The Biden Plan does not acknowledge or address the problems enforcing Olmstead – particularly in nursing facilities- and maintains the same limited and bottlenecked systems for enforcing our right to community integration. In fact, Biden’s plan talks about Obama-era Olmstead enforcement, stating that “The Obama-Biden Administration made enforcement of Olmstead a top priority,” but doesn’t recognize the fact that over two decades since the Supreme Court’s decision we have not significantly addressed the institutionalization of 1.3 million people with LTSS disabilities in nursing facilities – even during the eight years of the Obama administration. The Biden Plan literally never mentions nursing facilities. To address this problem, the Disability Integration Act included punitive damages as a mechanism to fund the litigation and secure private attorneys.
There are positive things in the Biden Plan. As an example, the Plan calls for making the funding for the Money Follows the Person (MFP) program permanent. There is no reason this should not have already happened. MFP was created under the first Bush administration and then reauthorized as part of the Affordable Care Act and signed into law by President Obama. Even though this program is important, it is extremely limited. It has relied on state implementation which has been inconsistent. States have created barriers to using the program and excluded some disability-led organizations from being involved in the program. It’s also very limited, at best helping transition about one-half of one percent of the institutionalized population in any given year. At this rate, even if states were not filling those beds – which they are – it would take 200 years to eliminate institutionalization.

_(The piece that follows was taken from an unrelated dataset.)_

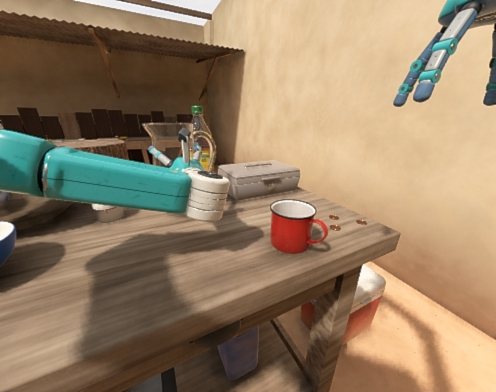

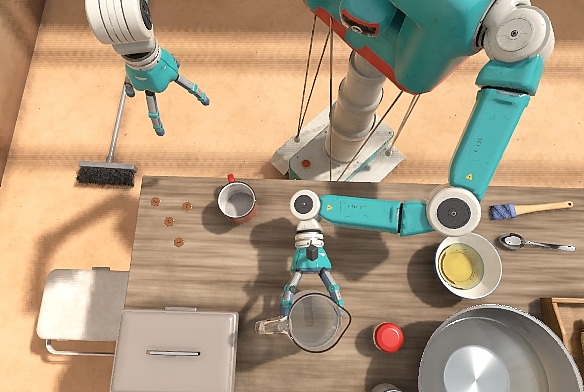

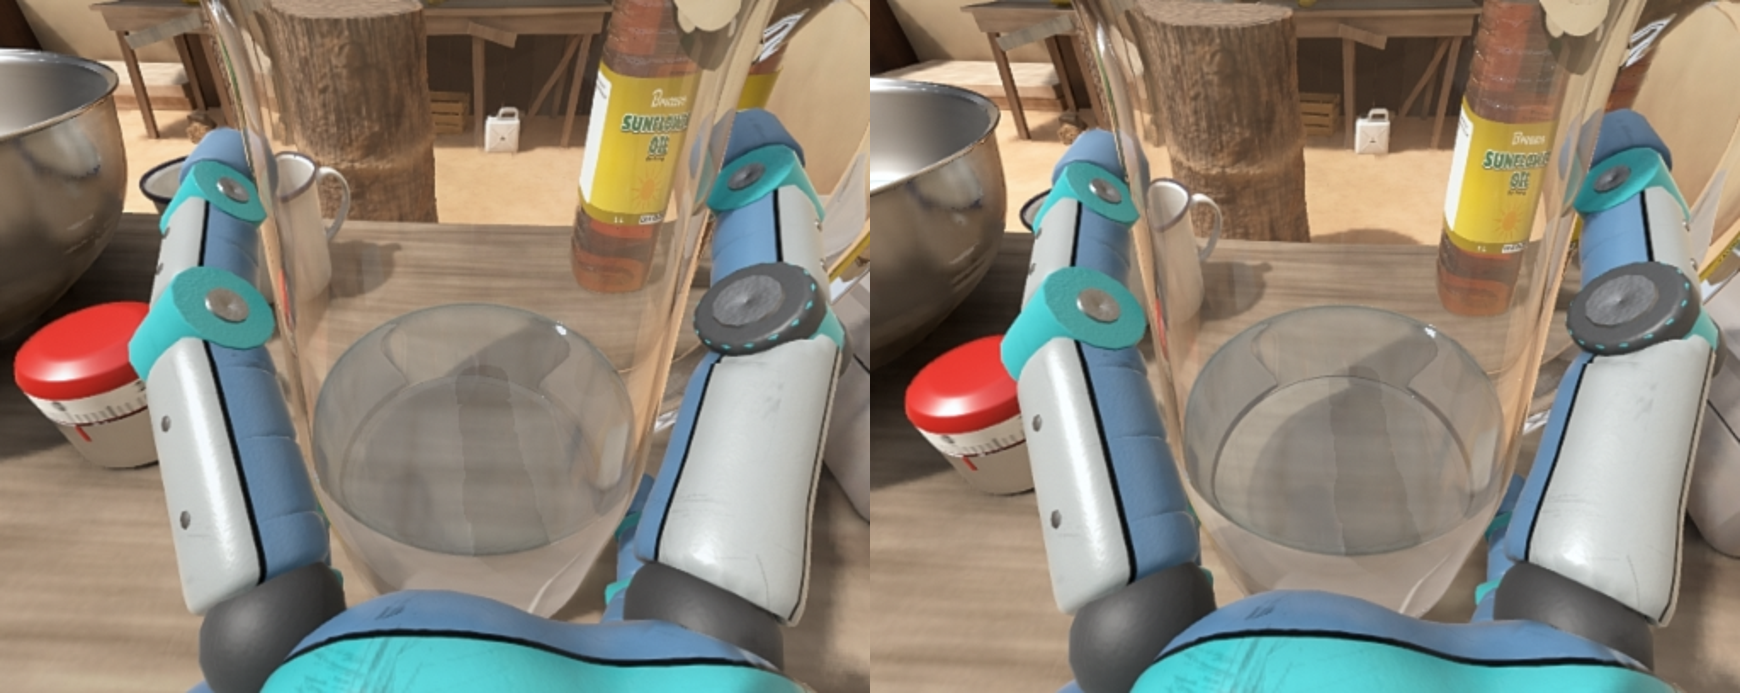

People should not die waiting for their freedom, but they do. With COVID-19 running through institutional facilities like wildfire, the problem is finally being recognized, but we need to remind people that this problem existed long before the pandemic. It’s just that 11 disabled children dying in a New Jersey nursing facility isn’t considered news.

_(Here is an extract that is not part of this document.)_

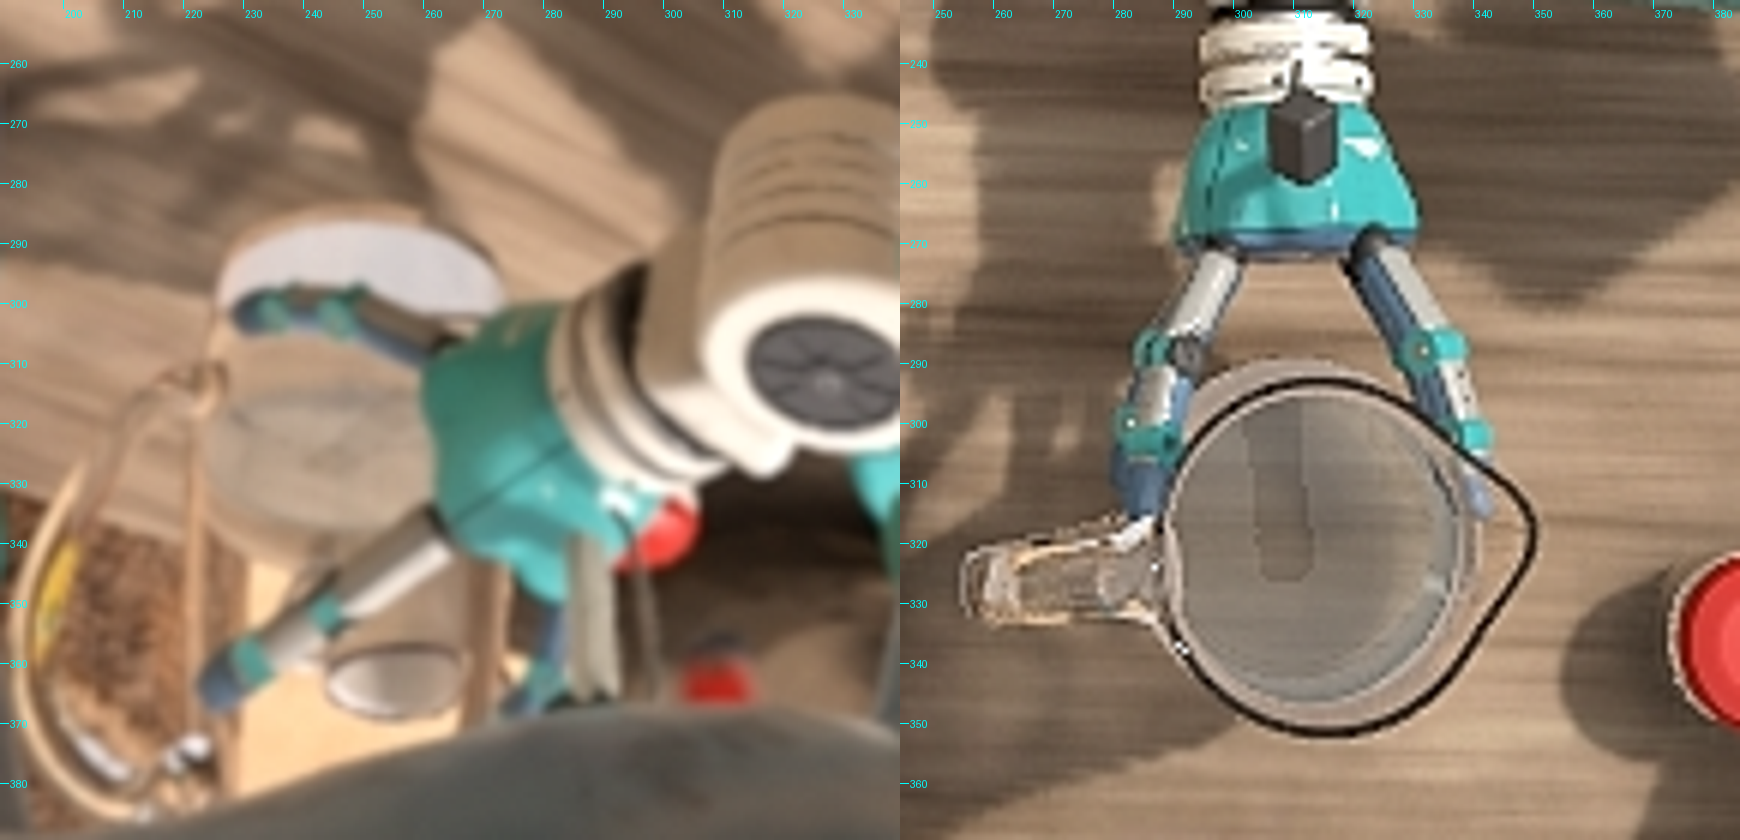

We do not know why the Biden Plan failed to include, or even mention, the Disability Integration Act. The omission is particularly striking when every other major Democratic candidate for President in this election publicly endorsed the bill. This was surprising and disappointing because Senator Biden was a strong supporter of ADAPT Delaware and our issue. We don’t know if he is now protecting the nursing facility industry, managed care companies, or the unions representing institutional workers, but we do know is that he is not advancing the right of people with LTSS disabilities to live in freedom and, instead of having a vision for the future, he is simply looking to the past.